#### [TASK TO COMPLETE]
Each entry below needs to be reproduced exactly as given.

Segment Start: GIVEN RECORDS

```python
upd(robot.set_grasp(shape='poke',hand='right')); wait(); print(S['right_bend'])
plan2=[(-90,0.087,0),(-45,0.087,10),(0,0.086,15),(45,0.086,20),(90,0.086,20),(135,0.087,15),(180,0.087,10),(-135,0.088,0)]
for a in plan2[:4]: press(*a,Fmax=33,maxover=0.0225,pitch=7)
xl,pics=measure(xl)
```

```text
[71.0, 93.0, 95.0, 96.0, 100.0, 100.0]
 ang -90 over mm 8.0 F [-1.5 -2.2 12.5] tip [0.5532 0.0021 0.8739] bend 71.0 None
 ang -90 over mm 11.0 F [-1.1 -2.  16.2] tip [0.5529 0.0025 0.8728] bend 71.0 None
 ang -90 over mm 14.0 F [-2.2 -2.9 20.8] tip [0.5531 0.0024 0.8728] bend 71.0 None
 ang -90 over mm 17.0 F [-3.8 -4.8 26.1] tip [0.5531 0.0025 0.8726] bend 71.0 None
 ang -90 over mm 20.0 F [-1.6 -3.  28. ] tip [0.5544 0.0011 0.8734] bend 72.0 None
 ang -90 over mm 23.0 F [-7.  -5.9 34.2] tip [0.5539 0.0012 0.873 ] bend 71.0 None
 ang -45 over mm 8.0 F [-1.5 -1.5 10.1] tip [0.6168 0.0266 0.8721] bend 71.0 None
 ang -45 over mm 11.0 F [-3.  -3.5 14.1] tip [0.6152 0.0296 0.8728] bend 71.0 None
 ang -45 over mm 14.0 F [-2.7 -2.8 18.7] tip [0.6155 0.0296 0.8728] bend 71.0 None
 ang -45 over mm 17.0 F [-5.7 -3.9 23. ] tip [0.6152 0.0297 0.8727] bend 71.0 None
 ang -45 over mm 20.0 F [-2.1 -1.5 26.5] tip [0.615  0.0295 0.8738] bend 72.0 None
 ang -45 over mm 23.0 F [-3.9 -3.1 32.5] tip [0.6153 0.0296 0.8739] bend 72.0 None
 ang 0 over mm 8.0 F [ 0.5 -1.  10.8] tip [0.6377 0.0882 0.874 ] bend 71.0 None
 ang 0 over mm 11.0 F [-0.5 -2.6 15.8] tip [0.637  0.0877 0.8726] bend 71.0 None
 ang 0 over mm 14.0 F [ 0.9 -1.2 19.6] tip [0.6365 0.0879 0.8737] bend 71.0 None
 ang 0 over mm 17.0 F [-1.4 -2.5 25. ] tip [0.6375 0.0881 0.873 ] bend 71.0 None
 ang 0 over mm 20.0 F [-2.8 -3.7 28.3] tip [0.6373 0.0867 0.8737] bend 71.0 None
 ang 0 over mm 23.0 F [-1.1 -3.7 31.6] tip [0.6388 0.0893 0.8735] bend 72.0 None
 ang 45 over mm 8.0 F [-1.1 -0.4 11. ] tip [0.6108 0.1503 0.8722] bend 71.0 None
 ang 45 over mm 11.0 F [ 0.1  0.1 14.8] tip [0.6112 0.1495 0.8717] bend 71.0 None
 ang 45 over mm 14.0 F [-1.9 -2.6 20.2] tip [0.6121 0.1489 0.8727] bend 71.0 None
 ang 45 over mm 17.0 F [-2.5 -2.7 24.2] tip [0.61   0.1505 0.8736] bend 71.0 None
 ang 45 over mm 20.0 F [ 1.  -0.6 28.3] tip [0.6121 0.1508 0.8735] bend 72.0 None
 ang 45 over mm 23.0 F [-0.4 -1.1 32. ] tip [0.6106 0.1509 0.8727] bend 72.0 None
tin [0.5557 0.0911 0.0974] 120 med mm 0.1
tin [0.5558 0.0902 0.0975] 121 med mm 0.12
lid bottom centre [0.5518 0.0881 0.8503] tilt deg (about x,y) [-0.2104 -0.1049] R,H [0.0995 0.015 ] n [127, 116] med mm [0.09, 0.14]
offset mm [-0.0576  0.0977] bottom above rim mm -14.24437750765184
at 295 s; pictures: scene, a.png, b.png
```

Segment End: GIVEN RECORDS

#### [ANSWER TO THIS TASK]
```python
upd(robot.set_grasp(shape='poke',hand='right')); wait(); print(S['right_bend'])
plan2=[(-90,0.087,0),(-45,0.087,10),(0,0.086,15),(45,0.086,20),(90,0.086,20),(135,0.087,15),(180,0.087,10),(-135,0.088,0)]
for a in plan2[:4]: press(*a,Fmax=33,maxover=0.0225,pitch=7)
xl,pics=measure(xl)
```

```text
[71.0, 93.0, 95.0, 96.0, 100.0, 100.0]
 ang -90 over mm 8.0 F [-1.5 -2.2 12.5] tip [0.5532 0.0021 0.8739] bend 71.0 None
 ang -90 over mm 11.0 F [-1.1 -2.  16.2] tip [0.5529 0.0025 0.8728] bend 71.0 None
 ang -90 over mm 14.0 F [-2.2 -2.9 20.8] tip [0.5531 0.0024 0.8728] bend 71.0 None
 ang -90 over mm 17.0 F [-3.8 -4.8 26.1] tip [0.5531 0.0025 0.8726] bend 71.0 None
 ang -90 over mm 20.0 F [-1.6 -3.  28. ] tip [0.5544 0.0011 0.8734] bend 72.0 None
 ang -90 over mm 23.0 F [-7.  -5.9 34.2] tip [0.5539 0.0012 0.873 ] bend 71.0 None
 ang -45 over mm 8.0 F [-1.5 -1.5 10.1] tip [0.6168 0.0266 0.8721] bend 71.0 None
 ang -45 over mm 11.0 F [-3.  -3.5 14.1] tip [0.6152 0.0296 0.8728] bend 71.0 None
 ang -45 over mm 14.0 F [-2.7 -2.8 18.7] tip [0.6155 0.0296 0.8728] bend 71.0 None
 ang -45 over mm 17.0 F [-5.7 -3.9 23. ] tip [0.6152 0.0297 0.8727] bend 71.0 None
 ang -45 over mm 20.0 F [-2.1 -1.5 26.5] tip [0.615  0.0295 0.8738] bend 72.0 None
 ang -45 over mm 23.0 F [-3.9 -3.1 32.5] tip [0.6153 0.0296 0.8739] bend 72.0 None
 ang 0 over mm 8.0 F [ 0.5 -1.  10.8] tip [0.6377 0.0882 0.874 ] bend 71.0 None
 ang 0 over mm 11.0 F [-0.5 -2.6 15.8] tip [0.637  0.0877 0.8726] bend 71.0 None
 ang 0 over mm 14.0 F [ 0.9 -1.2 19.6] tip [0.6365 0.0879 0.8737] bend 71.0 None
 ang 0 over mm 17.0 F [-1.4 -2.5 25. ] tip [0.6375 0.0881 0.873 ] bend 71.0 None
 ang 0 over mm 20.0 F [-2.8 -3.7 28.3] tip [0.6373 0.0867 0.8737] bend 71.0 None
 ang 0 over mm 23.0 F [-1.1 -3.7 31.6] tip [0.6388 0.0893 0.8735] bend 72.0 None
 ang 45 over mm 8.0 F [-1.1 -0.4 11. ] tip [0.6108 0.1503 0.8722] bend 71.0 None
 ang 45 over mm 11.0 F [ 0.1  0.1 14.8] tip [0.6112 0.1495 0.8717] bend 71.0 None
 ang 45 over mm 14.0 F [-1.9 -2.6 20.2] tip [0.6121 0.1489 0.8727] bend 71.0 None
 ang 45 over mm 17.0 F [-2.5 -2.7 24.2] tip [0.61   0.1505 0.8736] bend 71.0 None
 ang 45 over mm 20.0 F [ 1.  -0.6 28.3] tip [0.6121 0.1508 0.8735] bend 72.0 None
 ang 45 over mm 23.0 F [-0.4 -1.1 32. ] tip [0.6106 0.1509 0.8727] bend 72.0 None
tin [0.5557 0.0911 0.0974] 120 med mm 0.1
tin [0.5558 0.0902 0.0975] 121 med mm 0.12
lid bottom centre [0.5518 0.0881 0.8503] tilt deg (about x,y) [-0.2104 -0.1049] R,H [0.0995 0.015 ] n [127, 116] med mm [0.09, 0.14]
offset mm [-0.0576  0.0977] bottom above rim mm -14.24437750765184
at 295 s; pictures: scene, a.png, b.png
```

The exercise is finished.